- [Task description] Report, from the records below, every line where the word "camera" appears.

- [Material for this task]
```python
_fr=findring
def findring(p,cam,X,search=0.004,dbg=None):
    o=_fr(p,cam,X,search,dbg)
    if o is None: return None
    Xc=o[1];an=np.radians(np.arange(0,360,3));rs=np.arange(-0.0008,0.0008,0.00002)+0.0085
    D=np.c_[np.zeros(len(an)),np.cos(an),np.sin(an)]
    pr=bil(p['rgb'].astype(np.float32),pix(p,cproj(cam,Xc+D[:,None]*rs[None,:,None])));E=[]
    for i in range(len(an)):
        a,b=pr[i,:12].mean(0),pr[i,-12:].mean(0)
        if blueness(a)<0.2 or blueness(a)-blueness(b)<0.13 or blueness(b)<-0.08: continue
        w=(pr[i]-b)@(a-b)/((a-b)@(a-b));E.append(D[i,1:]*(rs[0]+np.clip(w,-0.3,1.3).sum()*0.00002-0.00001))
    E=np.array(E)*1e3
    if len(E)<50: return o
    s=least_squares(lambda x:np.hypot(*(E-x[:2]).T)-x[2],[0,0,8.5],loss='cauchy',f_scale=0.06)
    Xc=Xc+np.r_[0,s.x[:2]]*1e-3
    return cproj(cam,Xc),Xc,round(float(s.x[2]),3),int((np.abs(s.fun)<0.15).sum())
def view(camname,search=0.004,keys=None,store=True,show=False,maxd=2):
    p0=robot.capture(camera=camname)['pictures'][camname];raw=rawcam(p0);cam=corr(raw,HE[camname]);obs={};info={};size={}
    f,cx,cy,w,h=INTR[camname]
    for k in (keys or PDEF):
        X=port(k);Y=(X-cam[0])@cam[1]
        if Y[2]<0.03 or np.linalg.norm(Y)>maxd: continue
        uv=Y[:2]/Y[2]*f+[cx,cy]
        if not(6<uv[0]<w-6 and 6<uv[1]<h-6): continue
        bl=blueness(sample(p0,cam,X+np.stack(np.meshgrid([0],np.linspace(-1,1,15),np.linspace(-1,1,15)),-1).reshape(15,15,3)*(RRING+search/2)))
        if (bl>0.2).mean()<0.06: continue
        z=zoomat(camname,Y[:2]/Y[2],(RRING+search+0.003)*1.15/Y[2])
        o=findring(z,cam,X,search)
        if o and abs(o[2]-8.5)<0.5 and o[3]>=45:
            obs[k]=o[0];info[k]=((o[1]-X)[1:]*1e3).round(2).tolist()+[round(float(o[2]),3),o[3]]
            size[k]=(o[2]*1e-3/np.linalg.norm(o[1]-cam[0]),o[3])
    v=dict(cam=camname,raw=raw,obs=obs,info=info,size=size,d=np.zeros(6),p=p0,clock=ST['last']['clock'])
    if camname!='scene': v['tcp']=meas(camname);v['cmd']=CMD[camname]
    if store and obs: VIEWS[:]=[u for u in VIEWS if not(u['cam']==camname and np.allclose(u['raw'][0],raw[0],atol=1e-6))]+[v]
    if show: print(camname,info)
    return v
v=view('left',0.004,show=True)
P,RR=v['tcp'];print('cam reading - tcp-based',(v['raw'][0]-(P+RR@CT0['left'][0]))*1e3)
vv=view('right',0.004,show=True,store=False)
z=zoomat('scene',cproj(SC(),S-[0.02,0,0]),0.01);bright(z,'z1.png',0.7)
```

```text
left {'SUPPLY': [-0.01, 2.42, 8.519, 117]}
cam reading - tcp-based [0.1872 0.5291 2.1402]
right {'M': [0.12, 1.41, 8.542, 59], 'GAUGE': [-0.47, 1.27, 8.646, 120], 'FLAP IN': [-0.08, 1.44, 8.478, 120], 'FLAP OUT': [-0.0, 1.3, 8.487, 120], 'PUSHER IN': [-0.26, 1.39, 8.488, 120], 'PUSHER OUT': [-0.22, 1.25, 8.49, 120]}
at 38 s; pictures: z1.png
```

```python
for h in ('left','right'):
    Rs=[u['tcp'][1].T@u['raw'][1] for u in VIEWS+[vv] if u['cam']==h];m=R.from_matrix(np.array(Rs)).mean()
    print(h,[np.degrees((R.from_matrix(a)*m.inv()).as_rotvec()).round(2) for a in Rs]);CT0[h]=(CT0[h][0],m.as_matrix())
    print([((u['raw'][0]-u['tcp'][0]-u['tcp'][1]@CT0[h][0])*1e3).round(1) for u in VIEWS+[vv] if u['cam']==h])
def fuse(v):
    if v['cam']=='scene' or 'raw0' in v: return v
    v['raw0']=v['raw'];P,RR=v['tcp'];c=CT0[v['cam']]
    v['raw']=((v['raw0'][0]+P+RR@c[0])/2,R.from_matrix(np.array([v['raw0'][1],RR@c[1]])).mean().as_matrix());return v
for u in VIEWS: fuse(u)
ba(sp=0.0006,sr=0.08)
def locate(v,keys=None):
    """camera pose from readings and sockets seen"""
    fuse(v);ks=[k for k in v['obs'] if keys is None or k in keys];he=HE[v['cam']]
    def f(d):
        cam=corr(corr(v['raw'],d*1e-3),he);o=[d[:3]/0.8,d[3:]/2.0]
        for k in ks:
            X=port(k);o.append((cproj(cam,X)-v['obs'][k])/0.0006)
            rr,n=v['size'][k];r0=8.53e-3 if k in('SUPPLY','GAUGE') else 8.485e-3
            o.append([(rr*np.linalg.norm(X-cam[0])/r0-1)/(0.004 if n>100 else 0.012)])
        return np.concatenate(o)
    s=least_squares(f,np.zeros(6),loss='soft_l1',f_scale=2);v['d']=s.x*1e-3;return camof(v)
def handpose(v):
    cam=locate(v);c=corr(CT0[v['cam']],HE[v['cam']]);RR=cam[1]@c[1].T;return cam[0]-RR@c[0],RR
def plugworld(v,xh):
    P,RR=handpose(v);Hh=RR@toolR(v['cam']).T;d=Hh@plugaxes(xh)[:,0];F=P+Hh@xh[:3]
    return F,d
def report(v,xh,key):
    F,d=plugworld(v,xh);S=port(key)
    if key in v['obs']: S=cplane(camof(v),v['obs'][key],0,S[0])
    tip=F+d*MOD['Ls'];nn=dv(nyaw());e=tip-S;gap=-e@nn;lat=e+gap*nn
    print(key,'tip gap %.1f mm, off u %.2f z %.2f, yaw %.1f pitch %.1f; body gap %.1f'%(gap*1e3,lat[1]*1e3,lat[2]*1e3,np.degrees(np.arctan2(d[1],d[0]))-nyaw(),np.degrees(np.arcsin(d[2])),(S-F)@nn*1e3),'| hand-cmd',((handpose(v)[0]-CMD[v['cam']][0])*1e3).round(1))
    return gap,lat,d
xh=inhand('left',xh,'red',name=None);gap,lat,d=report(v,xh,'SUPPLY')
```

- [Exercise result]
    p0=robot.capture(camera=camname)['pictures'][camname];raw=rawcam(p0);cam=corr(raw,HE[camname]);obs={};info={};size={}
    """camera pose from readings and sockets seen"""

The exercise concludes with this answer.